AtCIPK16, a CBL-interacting protein kinase gene, confers salinity tolerance in transgenic wheat

Abstract

Globally, wheat is the major source of staple food, protein, and basic calories for most of the human population. Strategies must be adopted for sustainable wheat crop production to fill the ever-increasing food demand. Salinity is one of the major abiotic stresses involved in plant growth retardation and grain yield reduction. In plants, calcineurin-B-like proteins form a complicated network with the target kinase CBL-interacting protein kinases (CIPKs) in response to intracellular calcium signaling as a consequence of abiotic stresses. The AtCIPK16 gene has been identified in Arabidopsis thaliana and found to be significantly upregulated under salinity stress.

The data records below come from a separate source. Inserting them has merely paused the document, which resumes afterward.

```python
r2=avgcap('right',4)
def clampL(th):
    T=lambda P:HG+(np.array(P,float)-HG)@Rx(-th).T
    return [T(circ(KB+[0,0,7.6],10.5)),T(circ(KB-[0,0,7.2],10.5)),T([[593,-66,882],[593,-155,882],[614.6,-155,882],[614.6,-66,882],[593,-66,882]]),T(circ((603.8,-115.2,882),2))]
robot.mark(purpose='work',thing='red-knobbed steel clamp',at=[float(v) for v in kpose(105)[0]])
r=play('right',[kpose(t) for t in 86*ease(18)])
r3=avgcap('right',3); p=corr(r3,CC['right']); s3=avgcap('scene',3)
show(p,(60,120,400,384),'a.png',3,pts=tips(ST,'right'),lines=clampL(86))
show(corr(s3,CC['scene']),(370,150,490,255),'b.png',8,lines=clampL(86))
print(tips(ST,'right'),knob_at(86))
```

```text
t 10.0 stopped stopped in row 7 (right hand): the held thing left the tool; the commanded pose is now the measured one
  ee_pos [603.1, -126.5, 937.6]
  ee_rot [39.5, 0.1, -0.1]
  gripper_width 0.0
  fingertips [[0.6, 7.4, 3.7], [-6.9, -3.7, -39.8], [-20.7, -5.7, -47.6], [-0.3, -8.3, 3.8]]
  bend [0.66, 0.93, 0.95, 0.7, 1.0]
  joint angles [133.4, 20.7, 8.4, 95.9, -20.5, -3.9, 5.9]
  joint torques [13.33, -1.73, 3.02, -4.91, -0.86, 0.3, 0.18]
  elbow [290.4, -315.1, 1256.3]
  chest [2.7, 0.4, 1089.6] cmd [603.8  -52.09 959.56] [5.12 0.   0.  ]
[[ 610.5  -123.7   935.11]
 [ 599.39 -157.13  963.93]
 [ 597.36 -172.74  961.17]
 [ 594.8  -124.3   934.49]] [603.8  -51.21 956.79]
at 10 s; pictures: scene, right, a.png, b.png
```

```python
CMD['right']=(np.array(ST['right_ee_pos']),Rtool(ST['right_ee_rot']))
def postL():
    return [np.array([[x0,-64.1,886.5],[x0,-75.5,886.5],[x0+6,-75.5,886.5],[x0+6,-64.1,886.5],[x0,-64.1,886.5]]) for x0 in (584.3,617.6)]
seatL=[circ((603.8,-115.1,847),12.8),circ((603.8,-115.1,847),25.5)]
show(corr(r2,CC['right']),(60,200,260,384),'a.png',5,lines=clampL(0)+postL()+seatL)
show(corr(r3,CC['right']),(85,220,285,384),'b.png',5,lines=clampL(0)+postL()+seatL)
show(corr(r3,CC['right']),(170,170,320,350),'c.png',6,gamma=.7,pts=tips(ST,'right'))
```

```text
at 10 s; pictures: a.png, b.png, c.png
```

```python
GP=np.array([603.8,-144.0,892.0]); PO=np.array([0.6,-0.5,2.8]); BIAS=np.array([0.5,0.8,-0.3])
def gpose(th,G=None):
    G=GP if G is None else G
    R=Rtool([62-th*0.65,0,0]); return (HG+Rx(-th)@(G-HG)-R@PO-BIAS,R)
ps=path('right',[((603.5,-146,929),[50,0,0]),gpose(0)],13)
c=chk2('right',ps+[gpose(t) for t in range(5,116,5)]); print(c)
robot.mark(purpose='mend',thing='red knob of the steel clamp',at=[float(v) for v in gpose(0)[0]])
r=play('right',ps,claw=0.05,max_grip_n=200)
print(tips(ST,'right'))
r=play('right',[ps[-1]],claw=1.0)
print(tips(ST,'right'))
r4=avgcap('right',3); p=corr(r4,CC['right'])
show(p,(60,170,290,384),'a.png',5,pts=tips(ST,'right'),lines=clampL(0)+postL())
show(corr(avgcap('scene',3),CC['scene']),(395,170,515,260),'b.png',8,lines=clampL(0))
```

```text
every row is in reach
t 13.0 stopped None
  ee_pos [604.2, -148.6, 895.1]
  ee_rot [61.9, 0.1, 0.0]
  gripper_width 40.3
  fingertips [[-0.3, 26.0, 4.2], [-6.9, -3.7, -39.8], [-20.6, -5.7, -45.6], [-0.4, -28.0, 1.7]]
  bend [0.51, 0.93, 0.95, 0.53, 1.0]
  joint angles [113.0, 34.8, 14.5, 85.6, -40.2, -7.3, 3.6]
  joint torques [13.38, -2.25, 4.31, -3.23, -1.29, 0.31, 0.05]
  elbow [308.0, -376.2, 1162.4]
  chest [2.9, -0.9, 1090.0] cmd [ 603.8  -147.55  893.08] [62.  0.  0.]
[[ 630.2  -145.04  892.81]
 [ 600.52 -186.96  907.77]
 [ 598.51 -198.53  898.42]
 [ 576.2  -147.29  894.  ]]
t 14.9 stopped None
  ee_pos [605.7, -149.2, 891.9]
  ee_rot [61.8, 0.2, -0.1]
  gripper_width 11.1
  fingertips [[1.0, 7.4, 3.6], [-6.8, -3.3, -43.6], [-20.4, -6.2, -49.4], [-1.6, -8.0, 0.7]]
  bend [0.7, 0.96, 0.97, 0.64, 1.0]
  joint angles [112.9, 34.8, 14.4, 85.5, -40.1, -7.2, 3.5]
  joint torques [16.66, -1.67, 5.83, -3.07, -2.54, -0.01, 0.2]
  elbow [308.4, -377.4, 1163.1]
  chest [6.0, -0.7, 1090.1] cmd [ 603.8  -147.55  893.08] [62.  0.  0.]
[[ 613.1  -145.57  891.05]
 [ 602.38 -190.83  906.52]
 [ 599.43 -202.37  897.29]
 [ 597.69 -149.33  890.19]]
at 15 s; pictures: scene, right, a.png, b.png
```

In this study, the AtCIPK16 gene was cloned in two different plant expression vectors, i.e., pTOOL37 having a UBI1 promoter and pMDC32 having a 2XCaMV35S constitutive promoter transformed through the Agrobacterium-mediated transformation protocol, in the local wheat cultivar Faisalabad-2008. Based on their ability to tolerate different levels of salt stress (0, 50, 100, and 200 mM), the transgenic wheat lines OE1, OE2, and OE3 expressing AtCIPK16 under the UBI1 promoter and OE5, OE6, and OE7 expressing the same gene under the 2XCaMV35S promoter performed better at 100 mM of salinity stress as compared with the wild type. The AtCIPK16 overexpressing transgenic wheat lines were further investigated for their K+ retention ability in root tissues by utilizing the microelectrode ion flux estimation technique. It has been demonstrated that after 10 min of 100 mM NaCl application, more K+ ions were retained in the AtCIPK16 overexpressing transgenic wheat lines than in the wild type. Moreover, it could be concluded that AtCIPK16 functions as a positive elicitor in sequestering Na+ ions into the cell vacuole and retaining more cellular K+ under salt stress to maintain ionic homeostasis.